Dad hugged me real tight then. I loved him so much. He held me close to him for ages and I think he was crying just a little. I remember Mum saying that she loved the smell of Dad. "He always smells so good" she used to say so often. As I hugged Dad I couldn't help remembering that. 'You're right Mum' I thought. 'Dad does always smell good'. As we hugged I look out into the garden and see Billie Joe looking up at the window. My stomach leaps as it always does when I look at him...

Tre hugged his daughter who he loved so very much and so reminded him of his Sammi. He still felt devastated at the loss but hid it most of the time because of Franky. He didn't know how he got by without her. It had been two years since she had gone but it still felt like yesterday. Two years of torture without her.

The tour was soon and he was glad of it as he could do with getting away.
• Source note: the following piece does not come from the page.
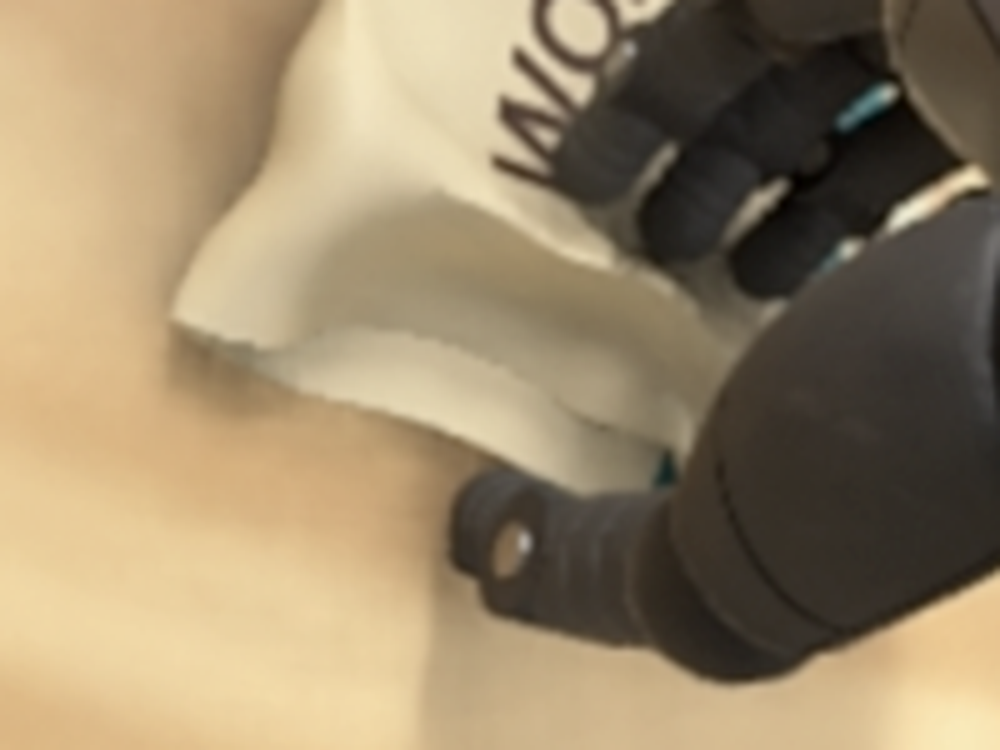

The fans had been waiting patiently for this album to come out. How were they going to follow the 'American Idiot' sensation? He was sure the fans would love the album though and they'd worked so hard at getting it right but all the guys were a little nervous this time. What if it all fell flat? Who cares, they just wanted to play their music to their fans.

Going on tour would take his mind of Sammi a little, but he knew she'd still be there with him. Each night he'd go and sit in the garden and gaze up at the stars and talk to her. Was he crazy still being in love with a dead woman? He didn't know. All he knew that he still loved his wife and missed her dreadfully and couldn't imagine being with anybody else. He could have given his Sammi everything she would ever have wished for but he couldn't give her the health she needed, but now there was Franky to think of. He was going to miss her on tour but he needed to do this and she knew that. She would join him sometimes but she still had studying to do. He squeezed her tight against him...

In the Garden...

Billie got out of the pool, soaking wet. "Where's Tre, Adi? Do you think he's OK?"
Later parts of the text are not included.